There is also the risk of overworking.

By using their own personal devices benches to work, the smart worker risks remaining in fact always connected with the company, losing track of the time spent at work. By performing in a largely isolated manner, the worker will naturally be led to a constant search for feedback from the employer and colleagues. There may be cases of unstable connection, difficulties in the use of technology, as well as other problems that can reduce productivity and cause depression.

Both these risk factors can be mitigated, as Prof. Bergaminelli observed, "if smartworking does not remain an initiative aimed only at workers but becomes a real cultural revolution towards digital also for the employer. New models of organization and business management that address the problems, compliant and shared must be adopted".

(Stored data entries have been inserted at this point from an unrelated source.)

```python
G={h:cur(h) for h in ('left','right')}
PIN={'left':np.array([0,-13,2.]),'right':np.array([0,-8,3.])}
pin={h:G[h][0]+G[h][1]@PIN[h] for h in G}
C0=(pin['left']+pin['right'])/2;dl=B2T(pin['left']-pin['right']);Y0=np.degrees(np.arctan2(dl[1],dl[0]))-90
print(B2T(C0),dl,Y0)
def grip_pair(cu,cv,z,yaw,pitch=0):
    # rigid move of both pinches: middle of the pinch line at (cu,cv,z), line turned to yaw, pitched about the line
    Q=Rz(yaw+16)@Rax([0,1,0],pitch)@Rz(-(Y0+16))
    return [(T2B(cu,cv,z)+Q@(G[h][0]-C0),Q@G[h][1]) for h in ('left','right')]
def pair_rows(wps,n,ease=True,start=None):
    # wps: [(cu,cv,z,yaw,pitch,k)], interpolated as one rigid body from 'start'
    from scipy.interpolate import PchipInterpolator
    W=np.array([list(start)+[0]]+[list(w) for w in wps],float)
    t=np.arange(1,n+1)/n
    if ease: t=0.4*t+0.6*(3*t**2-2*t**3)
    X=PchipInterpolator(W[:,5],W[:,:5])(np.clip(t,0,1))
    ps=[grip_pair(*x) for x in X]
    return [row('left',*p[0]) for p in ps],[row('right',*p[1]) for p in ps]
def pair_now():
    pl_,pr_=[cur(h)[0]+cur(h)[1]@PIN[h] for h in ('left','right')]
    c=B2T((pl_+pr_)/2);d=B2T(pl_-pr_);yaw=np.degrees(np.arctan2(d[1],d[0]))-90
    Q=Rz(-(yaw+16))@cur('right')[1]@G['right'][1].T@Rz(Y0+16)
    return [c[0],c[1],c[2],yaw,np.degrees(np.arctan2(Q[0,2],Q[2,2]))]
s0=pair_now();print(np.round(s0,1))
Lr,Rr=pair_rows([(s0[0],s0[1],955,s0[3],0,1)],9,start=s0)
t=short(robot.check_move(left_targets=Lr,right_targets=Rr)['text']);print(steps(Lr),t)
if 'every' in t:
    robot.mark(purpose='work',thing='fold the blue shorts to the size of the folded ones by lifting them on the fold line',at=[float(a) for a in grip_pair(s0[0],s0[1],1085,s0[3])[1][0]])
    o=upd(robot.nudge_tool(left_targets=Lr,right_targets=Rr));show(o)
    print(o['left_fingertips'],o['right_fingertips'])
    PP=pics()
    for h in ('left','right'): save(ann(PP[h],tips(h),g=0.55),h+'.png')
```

The company must therefore equip itself with an adequate management system for the protection of personal data, in accordance with Regulation (EU) 2016/679 (GDPR) and Legislative Decree 196/2003, after analysis of the specific risk by means of privacy impact assessment and with the adoption of proportionate security measures. The management system must be integrated with a specific policy for smartworking and the use of digital technologies outside the company.

The employer must also provide smart workers with specific training on the correct use of technology, with a preference for the use of company devices where possible. It must also encourage work organisation that is capable of reconciling life and work time, facilitating reporting and providing frequent feedback to staff.

Well, to have "smart workers" you need above all "smart entrepreneurs", aware of the strategic importance of proper business organization and management, supported by the advice of specialized professionals, especially to deal with delicate and complex phases such as the one that the productive economy is going through.